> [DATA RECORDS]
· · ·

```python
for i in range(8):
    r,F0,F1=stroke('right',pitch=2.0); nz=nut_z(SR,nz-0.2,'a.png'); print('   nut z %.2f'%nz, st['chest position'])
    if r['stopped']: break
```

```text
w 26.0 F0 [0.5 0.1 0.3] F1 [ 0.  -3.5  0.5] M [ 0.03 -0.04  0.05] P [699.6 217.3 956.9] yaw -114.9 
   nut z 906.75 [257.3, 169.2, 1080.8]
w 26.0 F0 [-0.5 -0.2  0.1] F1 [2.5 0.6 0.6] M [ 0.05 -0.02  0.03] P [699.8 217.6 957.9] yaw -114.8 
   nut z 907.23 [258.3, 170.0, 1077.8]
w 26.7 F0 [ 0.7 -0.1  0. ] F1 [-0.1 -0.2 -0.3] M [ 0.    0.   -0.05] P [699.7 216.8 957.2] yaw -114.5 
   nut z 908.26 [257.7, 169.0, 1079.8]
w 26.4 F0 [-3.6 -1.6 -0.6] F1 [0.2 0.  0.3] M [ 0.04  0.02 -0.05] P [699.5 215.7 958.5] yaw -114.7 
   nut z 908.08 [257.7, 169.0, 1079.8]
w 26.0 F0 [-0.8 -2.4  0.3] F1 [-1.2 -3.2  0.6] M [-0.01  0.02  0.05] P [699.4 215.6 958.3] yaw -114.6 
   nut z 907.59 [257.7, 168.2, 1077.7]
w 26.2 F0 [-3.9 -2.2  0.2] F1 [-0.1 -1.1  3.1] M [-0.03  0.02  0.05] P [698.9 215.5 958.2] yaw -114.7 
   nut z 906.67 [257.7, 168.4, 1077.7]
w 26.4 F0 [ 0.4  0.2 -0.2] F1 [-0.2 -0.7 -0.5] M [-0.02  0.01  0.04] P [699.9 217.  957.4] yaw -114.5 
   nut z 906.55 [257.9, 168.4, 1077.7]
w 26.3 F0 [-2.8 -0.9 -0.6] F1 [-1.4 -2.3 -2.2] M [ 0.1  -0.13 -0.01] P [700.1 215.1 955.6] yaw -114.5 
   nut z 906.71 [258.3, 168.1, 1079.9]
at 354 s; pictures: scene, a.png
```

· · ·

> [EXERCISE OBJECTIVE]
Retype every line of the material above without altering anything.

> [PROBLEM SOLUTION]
```python
for i in range(8):
    r,F0,F1=stroke('right',pitch=2.0); nz=nut_z(SR,nz-0.2,'a.png'); print('   nut z %.2f'%nz, st['chest position'])
    if r['stopped']: break
```

```text
w 26.0 F0 [0.5 0.1 0.3] F1 [ 0.  -3.5  0.5] M [ 0.03 -0.04  0.05] P [699.6 217.3 956.9] yaw -114.9 
   nut z 906.75 [257.3, 169.2, 1080.8]
w 26.0 F0 [-0.5 -0.2  0.1] F1 [2.5 0.6 0.6] M [ 0.05 -0.02  0.03] P [699.8 217.6 957.9] yaw -114.8 
   nut z 907.23 [258.3, 170.0, 1077.8]
w 26.7 F0 [ 0.7 -0.1  0. ] F1 [-0.1 -0.2 -0.3] M [ 0.    0.   -0.05] P [699.7 216.8 957.2] yaw -114.5 
   nut z 908.26 [257.7, 169.0, 1079.8]
w 26.4 F0 [-3.6 -1.6 -0.6] F1 [0.2 0.  0.3] M [ 0.04  0.02 -0.05] P [699.5 215.7 958.5] yaw -114.7 
   nut z 908.08 [257.7, 169.0, 1079.8]
w 26.0 F0 [-0.8 -2.4  0.3] F1 [-1.2 -3.2  0.6] M [-0.01  0.02  0.05] P [699.4 215.6 958.3] yaw -114.6 
   nut z 907.59 [257.7, 168.2, 1077.7]
w 26.2 F0 [-3.9 -2.2  0.2] F1 [-0.1 -1.1  3.1] M [-0.03  0.02  0.05] P [698.9 215.5 958.2] yaw -114.7 
   nut z 906.67 [257.7, 168.4, 1077.7]
w 26.4 F0 [ 0.4  0.2 -0.2] F1 [-0.2 -0.7 -0.5] M [-0.02  0.01  0.04] P [699.9 217.  957.4] yaw -114.5 
   nut z 906.55 [257.9, 168.4, 1077.7]
w 26.3 F0 [-2.8 -0.9 -0.6] F1 [-1.4 -2.3 -2.2] M [ 0.1  -0.13 -0.01] P [700.1 215.1 955.6] yaw -114.5 
   nut z 906.71 [258.3, 168.1, 1079.9]
at 354 s; pictures: scene, a.png
```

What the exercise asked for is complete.